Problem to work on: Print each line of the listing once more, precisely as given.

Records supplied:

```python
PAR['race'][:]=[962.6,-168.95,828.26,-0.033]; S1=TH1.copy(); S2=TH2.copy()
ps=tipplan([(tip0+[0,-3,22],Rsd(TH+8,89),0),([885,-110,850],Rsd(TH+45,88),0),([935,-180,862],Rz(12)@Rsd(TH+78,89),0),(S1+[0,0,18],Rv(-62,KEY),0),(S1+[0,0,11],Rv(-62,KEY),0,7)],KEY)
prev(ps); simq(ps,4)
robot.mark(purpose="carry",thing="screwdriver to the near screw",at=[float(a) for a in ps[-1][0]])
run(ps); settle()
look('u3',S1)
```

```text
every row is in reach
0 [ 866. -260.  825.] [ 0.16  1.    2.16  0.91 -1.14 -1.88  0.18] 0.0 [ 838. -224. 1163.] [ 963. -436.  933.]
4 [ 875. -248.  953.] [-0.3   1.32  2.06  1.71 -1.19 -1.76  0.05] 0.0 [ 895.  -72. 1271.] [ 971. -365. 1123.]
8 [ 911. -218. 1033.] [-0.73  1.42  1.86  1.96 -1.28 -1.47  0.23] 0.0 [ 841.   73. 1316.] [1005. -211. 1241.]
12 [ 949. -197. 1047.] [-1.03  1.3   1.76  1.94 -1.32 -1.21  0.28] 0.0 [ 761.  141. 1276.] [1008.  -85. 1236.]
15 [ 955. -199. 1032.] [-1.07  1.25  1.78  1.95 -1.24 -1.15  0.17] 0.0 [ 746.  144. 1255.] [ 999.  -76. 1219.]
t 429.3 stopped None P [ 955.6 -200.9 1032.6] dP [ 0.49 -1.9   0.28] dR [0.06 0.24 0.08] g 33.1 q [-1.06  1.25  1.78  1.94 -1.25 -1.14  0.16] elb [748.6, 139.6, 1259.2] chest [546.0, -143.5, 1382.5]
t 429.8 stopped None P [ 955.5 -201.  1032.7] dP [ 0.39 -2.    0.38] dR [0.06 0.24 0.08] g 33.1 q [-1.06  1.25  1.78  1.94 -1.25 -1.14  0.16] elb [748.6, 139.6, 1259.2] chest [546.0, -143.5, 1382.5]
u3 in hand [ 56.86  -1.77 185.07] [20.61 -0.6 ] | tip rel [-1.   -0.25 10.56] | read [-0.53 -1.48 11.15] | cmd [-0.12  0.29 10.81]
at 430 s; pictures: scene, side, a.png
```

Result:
```python
PAR['race'][:]=[962.6,-168.95,828.26,-0.033]; S1=TH1.copy(); S2=TH2.copy()
ps=tipplan([(tip0+[0,-3,22],Rsd(TH+8,89),0),([885,-110,850],Rsd(TH+45,88),0),([935,-180,862],Rz(12)@Rsd(TH+78,89),0),(S1+[0,0,18],Rv(-62,KEY),0),(S1+[0,0,11],Rv(-62,KEY),0,7)],KEY)
prev(ps); simq(ps,4)
robot.mark(purpose="carry",thing="screwdriver to the near screw",at=[float(a) for a in ps[-1][0]])
run(ps); settle()
look('u3',S1)
```

```text
every row is in reach
0 [ 866. -260.  825.] [ 0.16  1.    2.16  0.91 -1.14 -1.88  0.18] 0.0 [ 838. -224. 1163.] [ 963. -436.  933.]
4 [ 875. -248.  953.] [-0.3   1.32  2.06  1.71 -1.19 -1.76  0.05] 0.0 [ 895.  -72. 1271.] [ 971. -365. 1123.]
8 [ 911. -218. 1033.] [-0.73  1.42  1.86  1.96 -1.28 -1.47  0.23] 0.0 [ 841.   73. 1316.] [1005. -211. 1241.]
12 [ 949. -197. 1047.] [-1.03  1.3   1.76  1.94 -1.32 -1.21  0.28] 0.0 [ 761.  141. 1276.] [1008.  -85. 1236.]
15 [ 955. -199. 1032.] [-1.07  1.25  1.78  1.95 -1.24 -1.15  0.17] 0.0 [ 746.  144. 1255.] [ 999.  -76. 1219.]
t 429.3 stopped None P [ 955.6 -200.9 1032.6] dP [ 0.49 -1.9   0.28] dR [0.06 0.24 0.08] g 33.1 q [-1.06  1.25  1.78  1.94 -1.25 -1.14  0.16] elb [748.6, 139.6, 1259.2] chest [546.0, -143.5, 1382.5]
t 429.8 stopped None P [ 955.5 -201.  1032.7] dP [ 0.39 -2.    0.38] dR [0.06 0.24 0.08] g 33.1 q [-1.06  1.25  1.78  1.94 -1.25 -1.14  0.16] elb [748.6, 139.6, 1259.2] chest [546.0, -143.5, 1382.5]
u3 in hand [ 56.86  -1.77 185.07] [20.61 -0.6 ] | tip rel [-1.   -0.25 10.56] | read [-0.53 -1.48 11.15] | cmd [-0.12  0.29 10.81]
at 430 s; pictures: scene, side, a.png
```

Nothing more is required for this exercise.